“To lay down frail flesh, feeble nature, all my lusts and passions, all my occasions and temptations to sin, all my infirmities and imperfections—and to be clothed with perfect beauty and eternal glory—should rather transport than perplex me. Why tremble at the ghastly gloom, that shall beam into a boundless noon; or startle at the dark step that shall usher me into eternal day? If my separation for a few years from my friends, issues in uninterrupted communion with God, is not the change most happy?” – James Meikle
There is little we can know scientifically about what happens after we die. There are no experiments we can carry out that offer conclusive evidence of what happens when the eyes close for the final time, when the heart at last stops beating. We know, of course, that the body will immediately begin to decline and decay, but what of the consciousness, what of the soul, what of that part of a person that makes him what he most truly is? It is that uncertainty that, for so many, leads to fear of death.
What we know of life after death we must know by faith. And what does the faithful heart believe about the experience of death? James Meikle beautifully tells us in these words.

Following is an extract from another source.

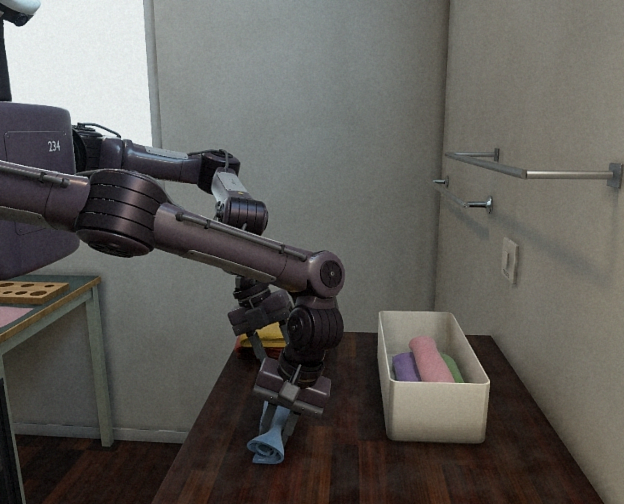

Why so much complaint of death? It is true, death is the fruit of sin, for by sin, death came into the world. But it is also true, that death is the finisher of sin to the godly—for by death sin shall be cast out forever. Sin, conveyed to us in our conception, is so interwoven with the human frame, that the tie must be dissolved between the soul and body, before a full and final separation can take place between the soul and sin.